Exclusion rules Internal accounts, test users, and bot traffic should be excluded from most analyses. Document the filter once so you do not have to repeat it in every prompt.
“Exclude all accounts where account_type = 'internal' or email LIKE '%@yourcompany.com' from user-facing metrics.”
Table ownership and caveats If certain tables are deprecated, have known data quality issues, or should only be used for specific purposes, document that. Ana will use the most relevant table she can find — if you want her to use a specific one, say so.
“Use orders_v2 for all order analysis. The orders table is deprecated and contains data only through Q3 2023.”

Common Mistakes

Too much context (noise) A context document that is hundreds of lines long and covers every edge case will slow Ana down and may cause her to miss the most important rules. Prioritize the 10–15 rules that matter most and keep the document focused. If you find yourself adding caveats to caveats, that is a sign the document needs editing, not expansion. Too little context (Ana guesses) The opposite problem: no context at all, or context that only covers obvious things. Ana will make reasonable assumptions, but “reasonable” may not match your conventions. The most common gaps are fiscal calendar, metric definitions, and exclusion rules. Wrong scope level Putting connector-specific rules in organization context means every user sees them, even when they are not relevant. Putting universal rules in connector context means they only apply when that connector is active. Match the scope to the actual applicability of the rule. Stale context Context that was accurate six months ago may no longer be. If your fiscal year changed, a table was deprecated, or a metric definition was updated, the context document needs to reflect that. Stale context is often worse than no context, because Ana will confidently apply the wrong rule.

How to Test Context Changes

Before rolling out a context change to your whole organization, test it with a targeted question.
  1. Note the question you want to test: something that should be directly affected by the context change.
  2. Ask Ana that question before making the change. Note the answer.
  3. Make the context change.
  4. Ask the same question again. Compare the answers.
If the answer changed in the way you expected, the context is working. If it did not change, or changed in an unexpected way, review the wording of the context document — Ana may be interpreting it differently than you intended. A useful test pattern: ask Ana to explain her assumptions. “What fiscal year definition are you using?” or “How are you defining active users?” will surface whether she is picking up the context correctly.

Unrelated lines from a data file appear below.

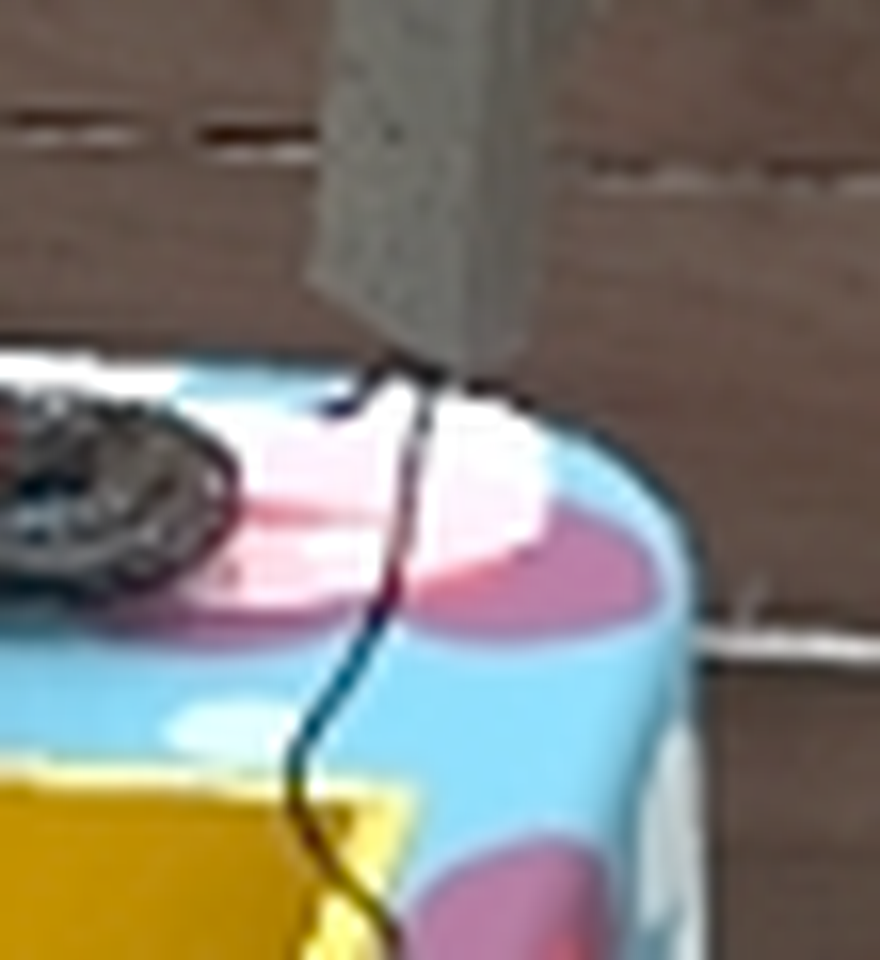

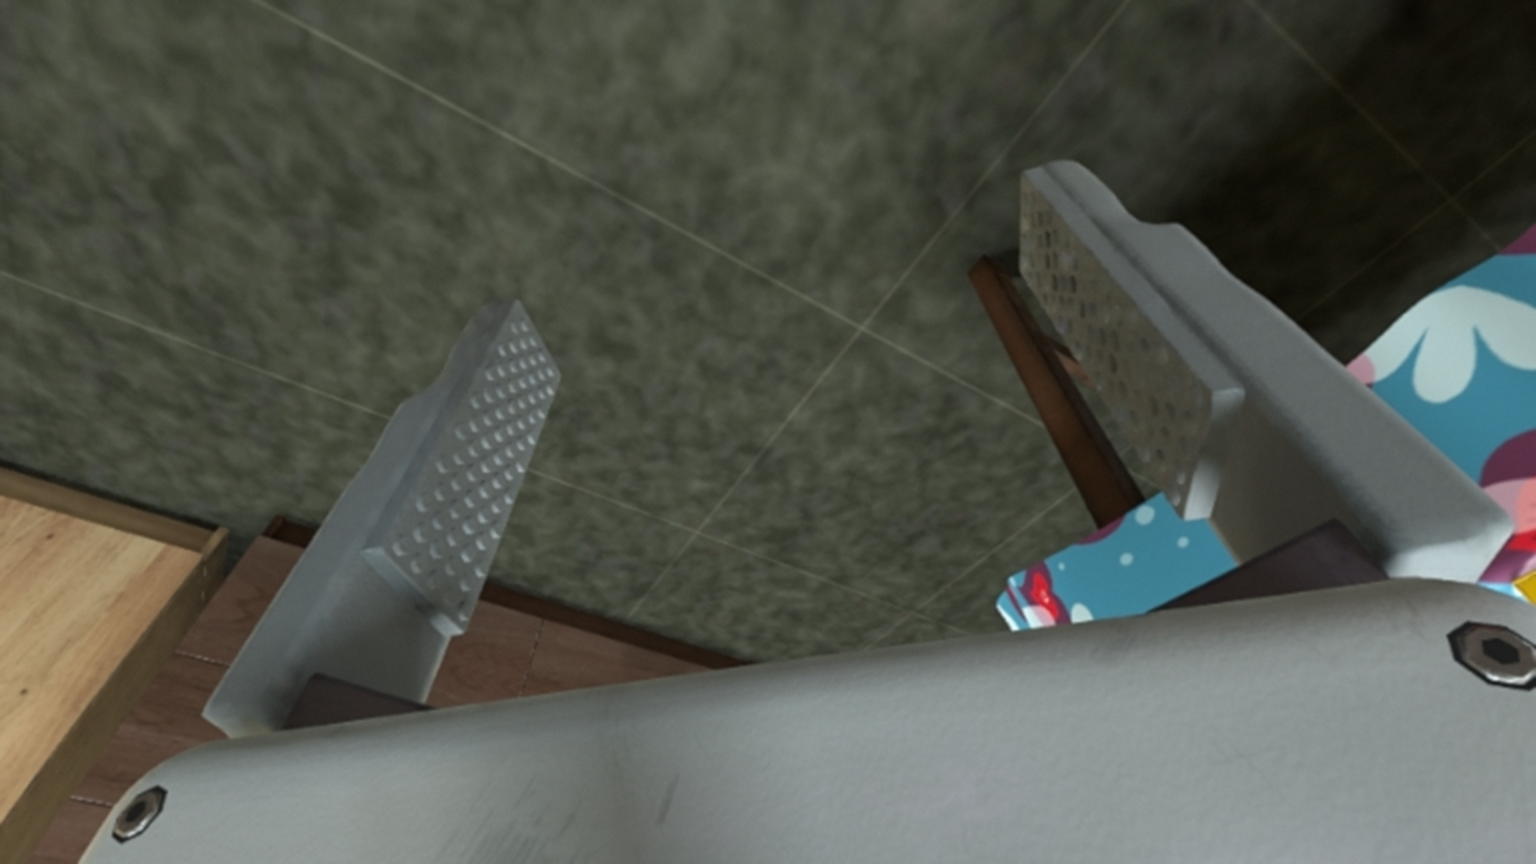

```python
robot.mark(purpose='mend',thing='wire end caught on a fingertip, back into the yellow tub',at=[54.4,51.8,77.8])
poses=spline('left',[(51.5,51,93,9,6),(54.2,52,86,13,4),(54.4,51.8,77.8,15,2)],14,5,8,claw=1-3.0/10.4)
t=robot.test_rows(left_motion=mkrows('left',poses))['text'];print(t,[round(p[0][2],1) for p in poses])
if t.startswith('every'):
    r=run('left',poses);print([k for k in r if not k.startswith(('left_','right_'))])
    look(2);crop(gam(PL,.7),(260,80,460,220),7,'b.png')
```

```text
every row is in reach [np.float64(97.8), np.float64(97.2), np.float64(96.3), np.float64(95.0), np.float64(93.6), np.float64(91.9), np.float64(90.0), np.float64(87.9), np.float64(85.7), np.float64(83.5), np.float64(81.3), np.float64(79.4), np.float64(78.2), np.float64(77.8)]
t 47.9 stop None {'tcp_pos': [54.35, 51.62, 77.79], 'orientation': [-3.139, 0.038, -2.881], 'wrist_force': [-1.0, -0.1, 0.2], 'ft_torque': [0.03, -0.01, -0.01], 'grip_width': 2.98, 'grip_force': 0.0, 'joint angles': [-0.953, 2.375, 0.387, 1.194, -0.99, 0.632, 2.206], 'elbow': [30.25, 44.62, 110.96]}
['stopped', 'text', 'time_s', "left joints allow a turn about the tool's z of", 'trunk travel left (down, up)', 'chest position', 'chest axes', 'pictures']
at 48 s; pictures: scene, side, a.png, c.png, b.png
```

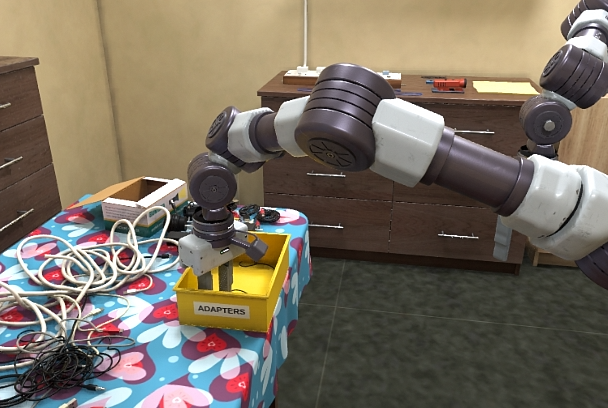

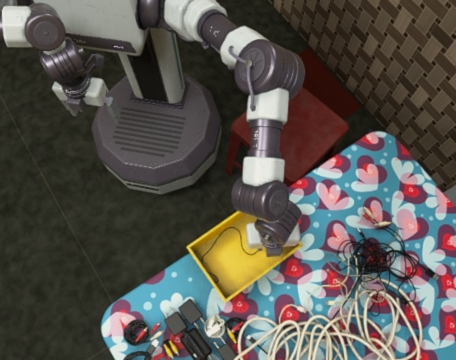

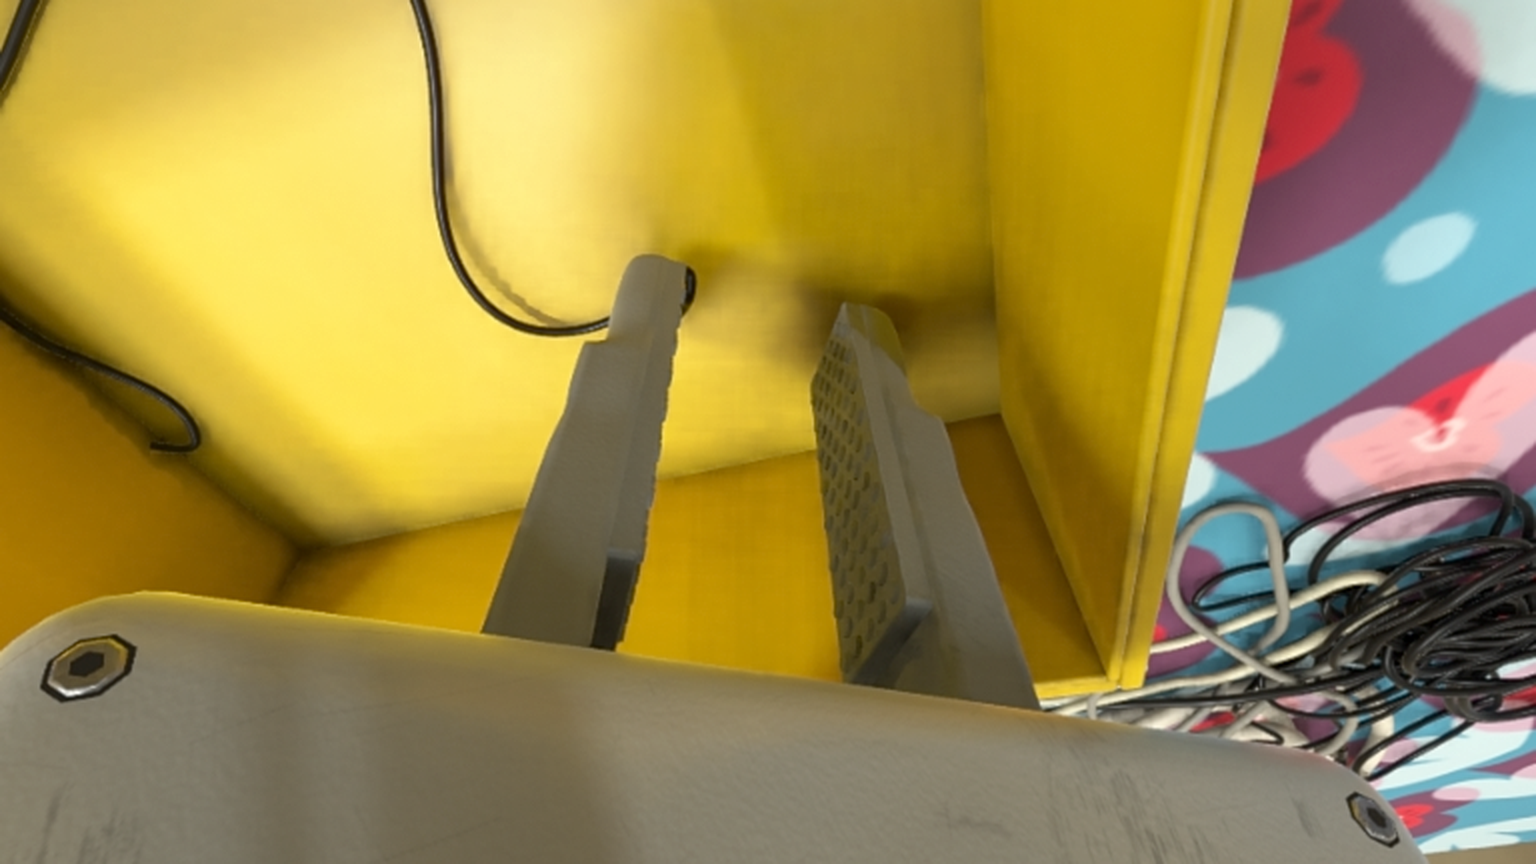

When to Use GitHub Integration for Version-Controlled Context

For organizations that want to treat context like code — with change history, review processes, and rollback capability — TextQL supports a GitHub integration that syncs context documents from a repository. This is most useful when:
  • Multiple people are responsible for maintaining context
  • You want a review process before context changes go live
  • You need an audit trail of what changed and when
  • Your context documents are complex enough that accidental edits could cause problems
For simpler setups, the built-in context editor is sufficient. See Using the Context Editor for how to create and manage context documents directly in TextQL.